Там, в Апраде, в Доме Магии, он был Лазарисом Санктусом Морфеем, юным дарованием с неизмеримым потенциалом, будущей опорой нации, потенциально сильнейшим магом в мире и в истории, тем, кто однажды будет решать судьбы стран и народов и прочая и прочая. Как бы он не старался убежать от этих титулов в учебу и общение с друзьями, они, словно назойливые комары, находили его и продолжали противно пищать над ухом, что бы он не делал. И постепенно, хотел он того или нет, это оказывало свое влияние. Высокомерие, заносчивость, чувство собственного превосходства. К счастью, эти эмоции не затмевали разум полностью, но все его поведение, сейчас Лаз отлично это видел, было ими пропитано. Начиная от того, как он сидел в своем кресле, с отеческой полуулыбкой наблюдая за своими друзьями, и заканчивая тем, как он прошел отборочный тур на магический турнир, скрутив меч гвардейца в стальной рулет. Так или иначе, он везде и со всеми вел себя так, словно был фокусником, демонстрирующим окружающему миру один бесконечный и невероятно зрелищный трюк. Да, в какой-то мере он имел на это право, не только из-за своей силы как мага, но и из-за разницы между возрастом его тела и разума, оборачивающей любое его действие в проявление гениальности. Вот только…
Лаз не был гением. Он и раньше себе это говорил, вот только тогда после этих слов всегда шло: «НО…» и список того, в чем он лучше этих самых гениев. А сейчас до него начало доходить, что нет никакого смысла в этом самом «НО». Дурацкие споры: гениальность против огромного магического потенциала, гениальность против опыта иного мира, гениальность против взрослого разума… В конечном итоге это все просто соревнование на самый длинный член в мире.

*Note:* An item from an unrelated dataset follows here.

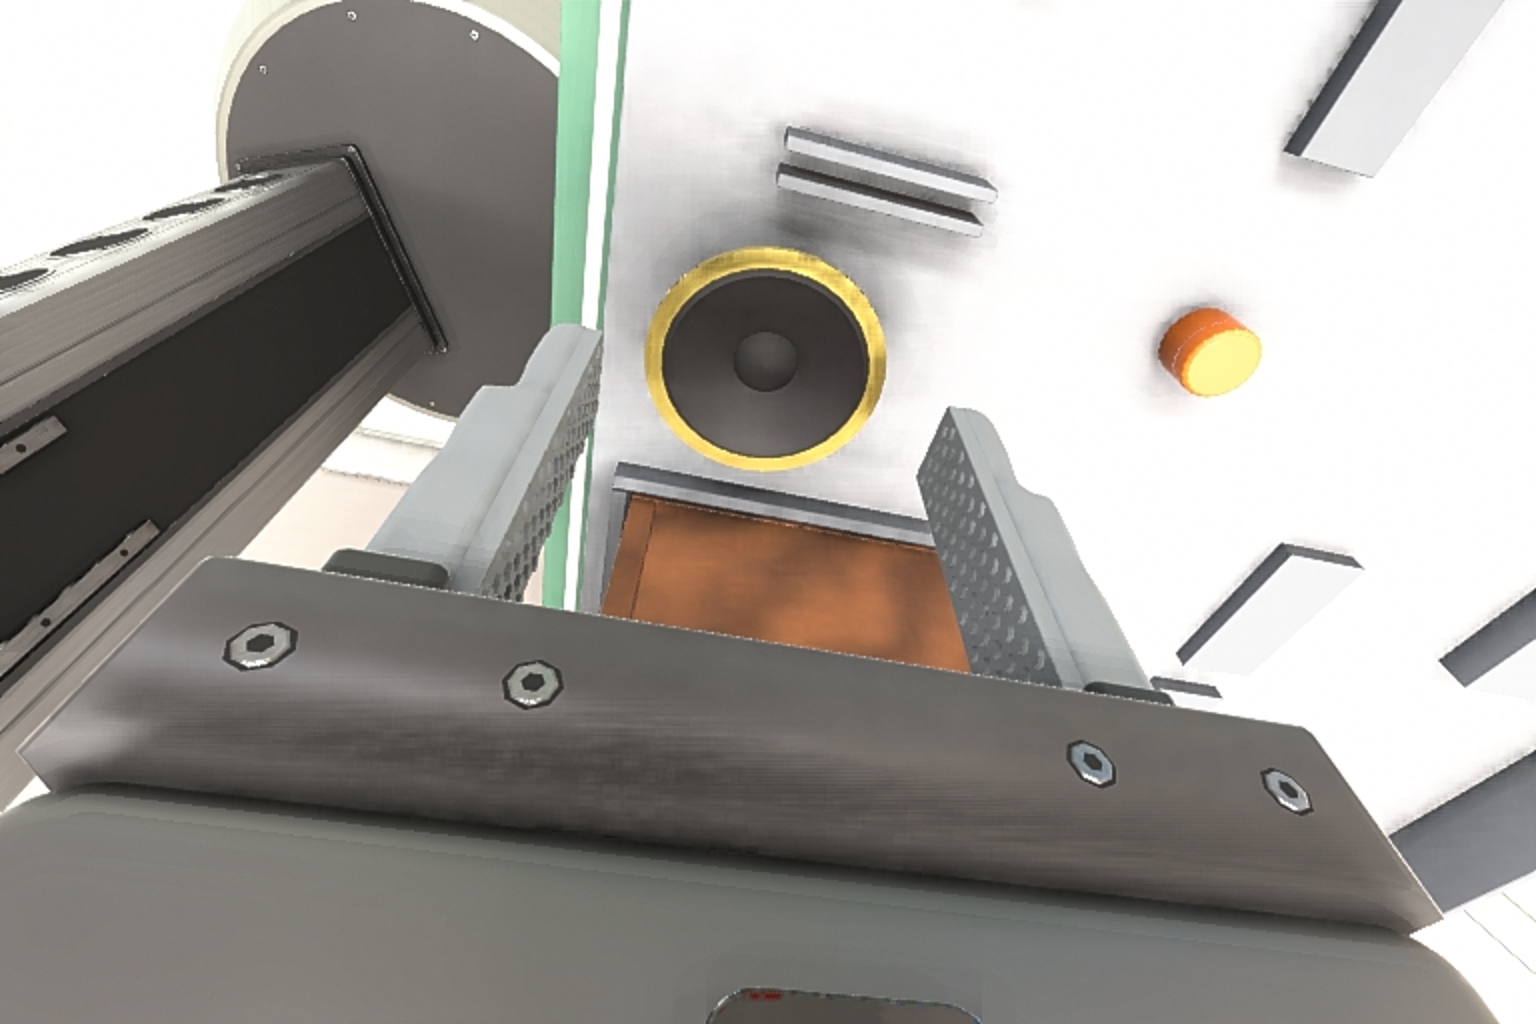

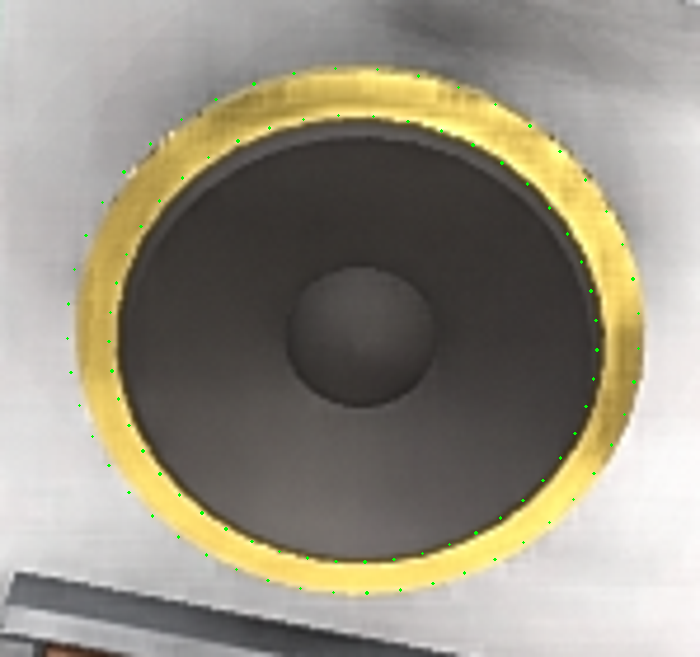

И всерьез в нем участвовать могут только такие люди: заносчивые, себялюбивые, с задранным в потолок носом и раздутым самомнением.
И Семен Лебедев, тот человек, что умер там, в пустыне африканского континента, таким не был. Был эгоистом? Да. Считал себя умнее других? Не без этого. Тешился мыслями о собственной уникальности? Конечно, все так делают. Вот только это все было легко и непринужденно, не выходило за рамки и не мешало ему жить. Просто потому что Семен Лебедев понимал: он точно не самый умный и не самый уникальный. Даже не в первом миллионе из семи миллиардов, скорее всего.
Может быть именно поэтому, вдруг оказавшись кем-то даже не из разряда «Один на миллион», а сразу попав в «Один на весь мир», Лазарис Морфей не заметил, как впустил в себя этот яд. Ведь это и правда самый настоящий яд, только не тот, который убивает за несколько минут, а другой, вызывающий привыкание и вынуждающий приходить снова и снова за все большими дозами. В какой-то момент высокомерие стало его наркотиком.
И когда вдруг он перестал быть «Одним на весь мир», и стал «Одним из толпы», в первое время ему пришлось пережить самую настоящую ломку. До одури хотелось снова ощутить на себе эти недоумевающие взгляды, выдать что-нибудь, что вызовет у слушателей настоящий когнитивный диссонанс, таинственно усмехнуться, давая тонкий намек, что нечто произошедшее не ускользнуло от взгляда одиннадцатилетки, хотя должно было.
Вот только его лицо в тот момент было лицом взрослого, тридцати-сорокалетнего мужчины, Лаз решил держаться в этом промежутке, и его слова больше не вызывали никакого вау-эффекта. Просто потому что в самих словах не было ничего такого. И в нем самом не было ничего такого, если забыть про магию. И это понимание, не на уровне мозгов, а там, значительно глубже, куда не пробиться никакими рациональными доводами, поначалу было очень неприятно.